- Born: February 20, 1964 (age 62) Regina, Saskatchewan, Canada
- Height: 5 ft 11 in (180 cm)
- Weight: 190 lb (86 kg; 13 st 8 lb)
- Position: Left wing
- Shot: Left
- Played for: Vancouver Canucks Boston Bruins
- NHL draft: 116th overall, 1982 Vancouver Canucks
- Playing career: 1983–1996

= Taylor Hall (ice hockey, born 1964) =

Canadian ice hockey player

Taylor Hall (born February 20, 1964) is a Canadian former professional ice hockey player who spent parts of five seasons in the National Hockey League with the Vancouver Canucks and Boston Bruins. Hall played 41 games across five seasons in the NHL, with the rest of his career coming in the minor leagues and in Europe. After retiring in 1996 he took up coaching and later became general manager for several clubs, with his longest tenure coming with the Tulsa Oilers of the Central Hockey League and later ECHL, from 2008 until 2019.

Hall is not related to the current player of the same name.

==Playing career==
Hall played his junior hockey with the Regina Pats of the Western Hockey League, and was selected 116th overall in the 1982 NHL entry draft by the Vancouver Canucks. By the 1983–84 season he was dominating the WHL and finished the year with 63 goals and 142 points, good for fourth in the league. He also made his NHL debut, appearing in four games for the Canucks and scoring his first NHL goal.

Considered one of Vancouver's top young prospects, Hall cracked the Canucks' roster out of training camp for the 1984–85 campaign and got off to a great start with five points in his first seven games. However, in an October 23, 1984 game against the New York Islanders, Hall crashed heavily into a goalpost and blew out his left knee. The injury ended his season, and his career never really regained the momentum it had previously.
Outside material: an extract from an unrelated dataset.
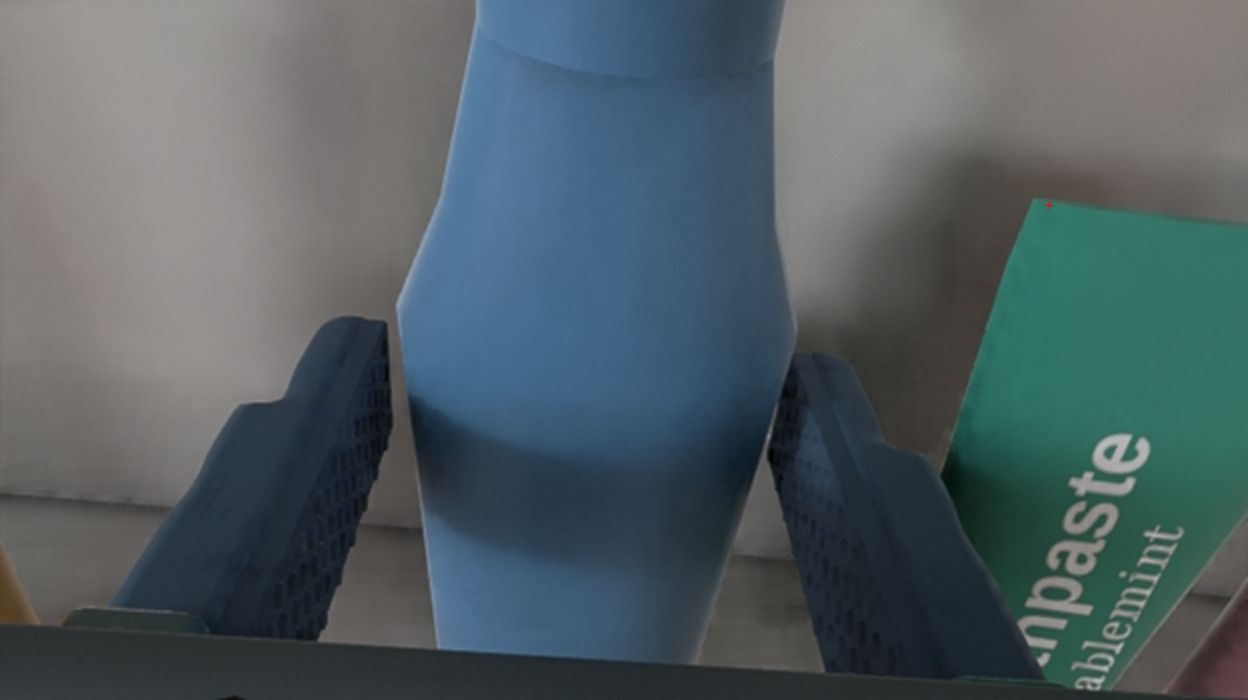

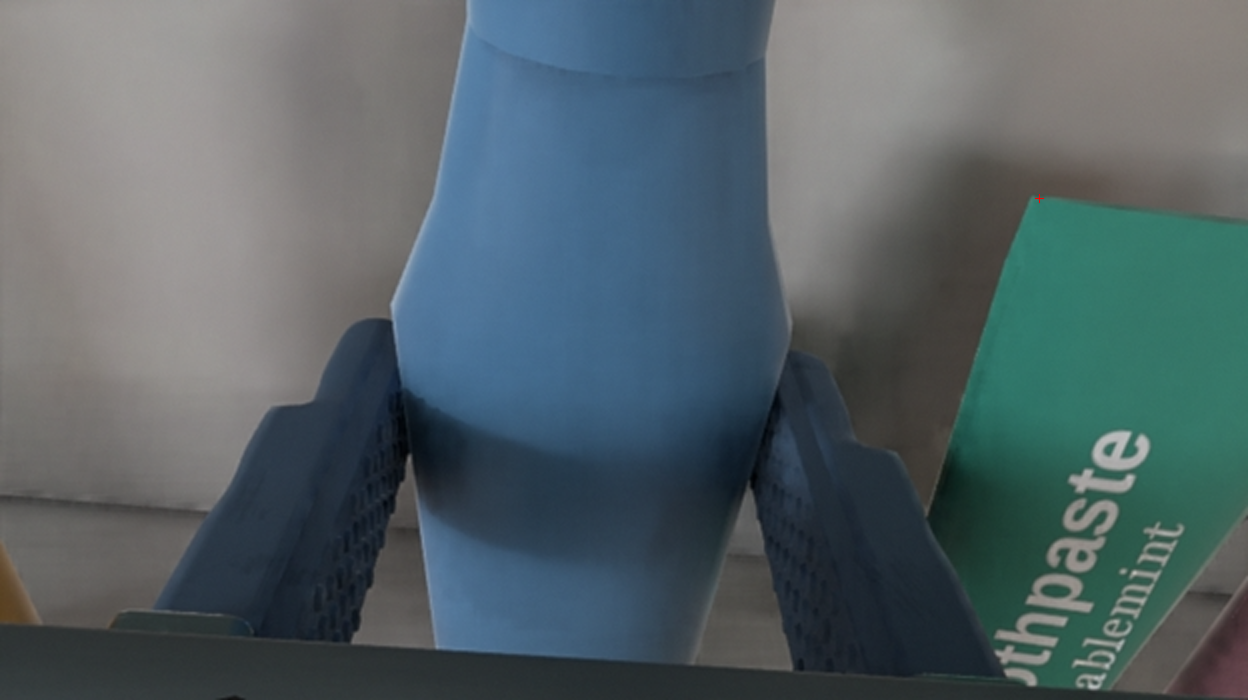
Hall returned for the 1985–86 season, but spent most of the year in the minors. When recalled to Vancouver, he performed well with 5 goals and 10 points in 19 games. However, by the 1986–87 season he had fallen down the team's depth chart, appearing in just four games, and he was released at the end of the season.

For the 1987–88 season, Hall signed with the Boston Bruins and turned in a strong 74-point effort for the Maine Mariners of the American Hockey League, earning him a 7-game callup to Boston. However, it would be his final taste of NHL hockey, as he would spend most of the next season in Italy. After bouncing between Europe and the International Hockey League for a few seasons, he signed with the Tulsa Oilers of the Central Hockey League, where he spent four solid seasons before retiring in 1996.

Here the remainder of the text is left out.